The Inexperienced can’t accept that like birth, death, in the most
important ways, is as natural as a snowstorm and just as blind.
You have to think you are the center of the Universe to think tragedy
is personally addressed to you.

Typically the Inexperienced soberly concludes: “If God lets this kind
of thing happen, I don’t want that God.” Consider instead Etty Hillesum,
writing her great work “An Interrupted Life,” as the Nazi SS approached her
apartment flat in Amsterdam: “I have found that God is not accountable to us.”

We can drain this swamp of fear by meditating on the painful
simplicity of death, that the only place our decisions have any dominion is the here and now, and that the only sanctuary we have is in our mind. But it
sometimes needs to be fumigated.

We learn from the greatest people among us such as Mother Theresa, the
Dalai Lama, and Thich Nhat Hahn. Each urges us to love and live, here and
now, not sweating the small stuff.

Thich Nhat Hahn had been leading efforts to rebuild bombed villages
during the Vietnam war. A village was leveled for the fourth time. He buried his face in his hands. To a concerned friend, he said “I am breathing on my
anger. I am taking care of it.”

Mother Theresa dismisses “Why’s” and inaction: “People are
unreasonable, illogical and self centered – Love them anyway. If you do good, people will accuse you of selfish ulterior motives, do good anyway. If you are successful, you win false friends and true enemies – succeed anyway. The good you do today will be forgotten tomorrow – do good anyway. Honesty and frankness make you vulnerable – be honest and frank anyway.”
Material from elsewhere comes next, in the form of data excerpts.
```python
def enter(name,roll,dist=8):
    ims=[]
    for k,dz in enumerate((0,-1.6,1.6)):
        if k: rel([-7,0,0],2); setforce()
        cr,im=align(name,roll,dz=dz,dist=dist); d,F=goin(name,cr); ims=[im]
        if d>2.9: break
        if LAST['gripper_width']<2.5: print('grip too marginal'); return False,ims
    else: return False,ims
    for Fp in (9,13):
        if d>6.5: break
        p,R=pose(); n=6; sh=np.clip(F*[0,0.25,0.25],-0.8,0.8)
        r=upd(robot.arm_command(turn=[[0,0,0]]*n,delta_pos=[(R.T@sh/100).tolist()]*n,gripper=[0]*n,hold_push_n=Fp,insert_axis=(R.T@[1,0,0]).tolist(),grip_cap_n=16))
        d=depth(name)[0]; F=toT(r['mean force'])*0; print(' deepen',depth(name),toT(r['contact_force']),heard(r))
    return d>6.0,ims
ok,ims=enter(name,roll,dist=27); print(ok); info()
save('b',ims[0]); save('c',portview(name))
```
The Griever of death focusses on each day as it comes, building a
greater sense of control and dominion, fed by love and hope.

Keeping grief from panicking, running throughout the Universe for
reasons is the first step. If we are willing to go “through the stone door,” time takes all remaining steps for us. And grief from death will relax into
wisdom.

“It went searching through all space for nothingness, till it had no
weeping left. It lay at the bottom of all things. Utterly worn out, utterly
clear.”

Mastering fear is to accept the horror constructively making the
unknown known, so it doesn’t become a wicked undertow to the sparkling and turbulent flow of life.